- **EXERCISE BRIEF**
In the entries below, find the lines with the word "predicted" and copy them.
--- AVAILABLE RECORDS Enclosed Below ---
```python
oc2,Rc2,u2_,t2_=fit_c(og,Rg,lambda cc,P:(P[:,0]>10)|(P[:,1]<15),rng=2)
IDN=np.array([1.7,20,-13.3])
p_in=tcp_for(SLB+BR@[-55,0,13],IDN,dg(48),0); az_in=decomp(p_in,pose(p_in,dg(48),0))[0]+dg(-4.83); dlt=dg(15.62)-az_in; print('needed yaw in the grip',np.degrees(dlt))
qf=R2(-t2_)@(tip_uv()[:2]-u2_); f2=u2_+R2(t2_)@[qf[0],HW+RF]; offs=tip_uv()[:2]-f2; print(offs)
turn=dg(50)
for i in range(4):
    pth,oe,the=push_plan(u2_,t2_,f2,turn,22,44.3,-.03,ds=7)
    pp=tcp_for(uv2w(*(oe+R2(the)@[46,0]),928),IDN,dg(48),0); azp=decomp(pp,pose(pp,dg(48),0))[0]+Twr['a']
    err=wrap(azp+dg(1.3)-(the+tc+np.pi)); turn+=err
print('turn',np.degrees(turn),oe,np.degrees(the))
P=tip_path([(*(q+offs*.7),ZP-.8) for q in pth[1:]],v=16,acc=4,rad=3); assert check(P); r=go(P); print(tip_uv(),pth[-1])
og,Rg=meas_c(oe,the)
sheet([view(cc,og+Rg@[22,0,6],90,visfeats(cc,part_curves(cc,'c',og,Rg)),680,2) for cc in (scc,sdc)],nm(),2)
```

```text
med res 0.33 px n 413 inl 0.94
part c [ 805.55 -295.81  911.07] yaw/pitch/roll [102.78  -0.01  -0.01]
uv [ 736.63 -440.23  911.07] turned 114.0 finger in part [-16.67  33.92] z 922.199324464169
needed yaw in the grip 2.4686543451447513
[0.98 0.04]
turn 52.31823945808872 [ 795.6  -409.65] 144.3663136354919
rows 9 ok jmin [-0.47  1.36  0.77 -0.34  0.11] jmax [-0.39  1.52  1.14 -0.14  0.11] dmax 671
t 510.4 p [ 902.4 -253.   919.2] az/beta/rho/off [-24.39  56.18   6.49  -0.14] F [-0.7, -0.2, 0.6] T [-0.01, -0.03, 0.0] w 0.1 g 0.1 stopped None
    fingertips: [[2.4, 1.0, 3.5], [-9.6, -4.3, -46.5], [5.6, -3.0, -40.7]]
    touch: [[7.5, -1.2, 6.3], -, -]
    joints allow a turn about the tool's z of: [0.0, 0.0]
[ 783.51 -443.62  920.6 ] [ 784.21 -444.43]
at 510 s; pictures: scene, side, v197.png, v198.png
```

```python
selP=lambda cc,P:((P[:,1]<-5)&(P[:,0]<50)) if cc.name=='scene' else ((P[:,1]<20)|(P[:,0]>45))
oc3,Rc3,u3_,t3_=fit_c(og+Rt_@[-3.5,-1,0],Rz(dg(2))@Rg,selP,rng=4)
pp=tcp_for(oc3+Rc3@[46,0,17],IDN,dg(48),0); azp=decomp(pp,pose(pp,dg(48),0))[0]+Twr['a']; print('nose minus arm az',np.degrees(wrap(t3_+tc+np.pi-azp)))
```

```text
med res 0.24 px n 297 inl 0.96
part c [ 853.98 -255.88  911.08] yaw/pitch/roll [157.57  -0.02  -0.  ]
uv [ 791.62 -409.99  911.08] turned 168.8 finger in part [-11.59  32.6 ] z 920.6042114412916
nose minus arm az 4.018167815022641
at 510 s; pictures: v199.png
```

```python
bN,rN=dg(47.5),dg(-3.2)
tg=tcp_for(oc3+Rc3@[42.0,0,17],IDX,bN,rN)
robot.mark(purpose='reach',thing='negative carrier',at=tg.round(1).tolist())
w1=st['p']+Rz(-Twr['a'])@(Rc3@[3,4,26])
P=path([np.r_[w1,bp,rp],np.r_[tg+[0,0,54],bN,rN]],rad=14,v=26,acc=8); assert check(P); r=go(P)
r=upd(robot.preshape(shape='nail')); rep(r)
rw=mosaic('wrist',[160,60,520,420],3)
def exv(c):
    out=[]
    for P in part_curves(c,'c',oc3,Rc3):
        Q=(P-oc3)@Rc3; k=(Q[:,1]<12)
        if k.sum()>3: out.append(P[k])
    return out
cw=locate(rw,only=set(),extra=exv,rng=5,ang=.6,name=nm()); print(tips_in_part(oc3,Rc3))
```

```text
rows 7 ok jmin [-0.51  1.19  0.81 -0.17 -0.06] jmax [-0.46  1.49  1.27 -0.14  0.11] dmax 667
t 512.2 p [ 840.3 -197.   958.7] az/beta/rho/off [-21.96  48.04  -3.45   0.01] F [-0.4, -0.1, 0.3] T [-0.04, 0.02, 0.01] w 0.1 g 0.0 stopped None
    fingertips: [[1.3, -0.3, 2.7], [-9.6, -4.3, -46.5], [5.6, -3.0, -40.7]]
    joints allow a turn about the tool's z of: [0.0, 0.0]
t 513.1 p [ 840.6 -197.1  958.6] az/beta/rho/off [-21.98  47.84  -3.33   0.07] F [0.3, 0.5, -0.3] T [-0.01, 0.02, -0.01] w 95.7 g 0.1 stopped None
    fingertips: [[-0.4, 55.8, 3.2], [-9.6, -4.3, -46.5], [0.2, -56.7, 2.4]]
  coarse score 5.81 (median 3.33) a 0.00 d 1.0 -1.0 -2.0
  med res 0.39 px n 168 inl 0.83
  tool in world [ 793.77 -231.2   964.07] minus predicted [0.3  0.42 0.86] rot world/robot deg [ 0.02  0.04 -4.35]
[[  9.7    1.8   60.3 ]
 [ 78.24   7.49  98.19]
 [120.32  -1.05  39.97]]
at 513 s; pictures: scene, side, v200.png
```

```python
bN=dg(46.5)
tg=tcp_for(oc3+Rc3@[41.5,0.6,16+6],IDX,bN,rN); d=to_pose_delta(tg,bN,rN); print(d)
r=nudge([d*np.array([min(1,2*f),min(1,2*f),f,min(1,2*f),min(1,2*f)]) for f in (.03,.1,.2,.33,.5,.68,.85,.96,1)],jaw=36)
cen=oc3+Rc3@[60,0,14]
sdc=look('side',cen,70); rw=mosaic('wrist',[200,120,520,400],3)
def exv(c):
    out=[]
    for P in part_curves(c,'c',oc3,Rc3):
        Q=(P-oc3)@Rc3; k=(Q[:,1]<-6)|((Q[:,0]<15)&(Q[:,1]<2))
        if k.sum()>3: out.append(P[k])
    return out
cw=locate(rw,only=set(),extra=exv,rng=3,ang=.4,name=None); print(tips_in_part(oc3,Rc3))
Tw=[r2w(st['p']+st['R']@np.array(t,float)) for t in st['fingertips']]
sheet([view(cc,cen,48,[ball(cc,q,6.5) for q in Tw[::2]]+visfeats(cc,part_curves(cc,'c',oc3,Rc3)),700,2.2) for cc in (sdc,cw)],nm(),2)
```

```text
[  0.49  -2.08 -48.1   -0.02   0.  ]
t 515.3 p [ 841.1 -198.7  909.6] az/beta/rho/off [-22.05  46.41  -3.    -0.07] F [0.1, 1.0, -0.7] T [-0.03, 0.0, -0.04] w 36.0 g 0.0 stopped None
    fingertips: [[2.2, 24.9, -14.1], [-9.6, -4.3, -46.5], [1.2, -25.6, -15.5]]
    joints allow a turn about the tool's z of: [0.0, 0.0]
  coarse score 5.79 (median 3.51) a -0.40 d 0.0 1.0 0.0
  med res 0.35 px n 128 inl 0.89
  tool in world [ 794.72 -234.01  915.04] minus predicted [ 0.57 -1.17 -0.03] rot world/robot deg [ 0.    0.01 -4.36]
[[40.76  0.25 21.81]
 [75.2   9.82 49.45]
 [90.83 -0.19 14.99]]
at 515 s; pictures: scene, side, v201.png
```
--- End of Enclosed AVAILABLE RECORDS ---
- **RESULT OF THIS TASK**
  tool in world [ 793.77 -231.2   964.07] minus predicted [0.3  0.42 0.86] rot world/robot deg [ 0.02  0.04 -4.35]
  tool in world [ 794.72 -234.01  915.04] minus predicted [ 0.57 -1.17 -0.03] rot world/robot deg [ 0.    0.01 -4.36]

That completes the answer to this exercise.